ATI Press Release - Steering Committee Meeting June 8,  2022

 

 

IMF’s Africa Training Institute (ATI) to resume in-person engagement on capacity development delivery to African countries.

  • The steering Committee endorsed ATI’s FY23 work program and budget, including the hiring of additional administrative staff, while encouraging ATI to strengthen partnerships with CD providers in the region.
  • The training center will sustain its efforts to close the unmet demand gap for training in the region, including through diversification of modalities of capacity development (CD) delivery and a mix of virtual, hybrid and blended engagement.

The 9th Steering Committee of the International Monetary Fund’s ATI met on June 8, 2022. The meeting was chaired by Mr. Sheku Bangura, Deputy Minister of Finance 1 of the Republic of Sierra Leone. At the conclusion of the meeting, the Chairperson of the Steering Committee (SC), on behalf of the SC, issued the following statement:

“Members and observers commended ATI for its nimble reaction to the COVID-19 pandemic-related travel and mobility restrictions by adapting its delivery of capacity development to the virtual environment and acting up on the recommendations of the 6th SC Meeting (March 29, 2019) to scale up its operations and ramp up the engagement on new priorities such as gender, climate change, digitalization, macroeconomics of pandemics, and governance.

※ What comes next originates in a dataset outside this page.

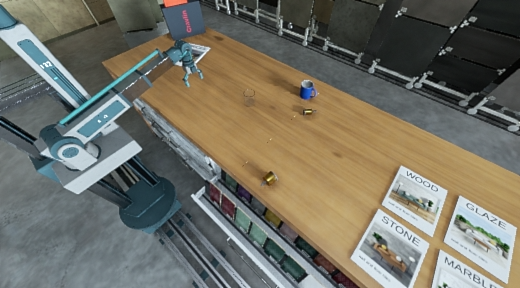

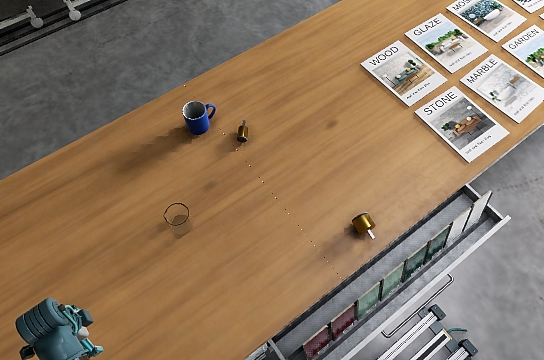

The SC endorsed ATI’s proposed FY23 work plan, which continues to (i) emphasize training on resilience-building areas needed to ensure Sub-Saharan African countries are well prepared to cope with large shocks, (ii) prioritize countries in fragile situations—including through a pilot medium-term strategy to better coordinate training and technical assistance delivered to a fragile country’s central bank—and (iii) focus on exploring synergies between training and technical assistance and integrating priorities arising from IMF surveillance and lending in the region.

The SC also approved the hiring of additional administrative resources to help the center sustain the scope of its operations while resuming in-person engagement and keeping administrative staff workload within acceptable boundaries.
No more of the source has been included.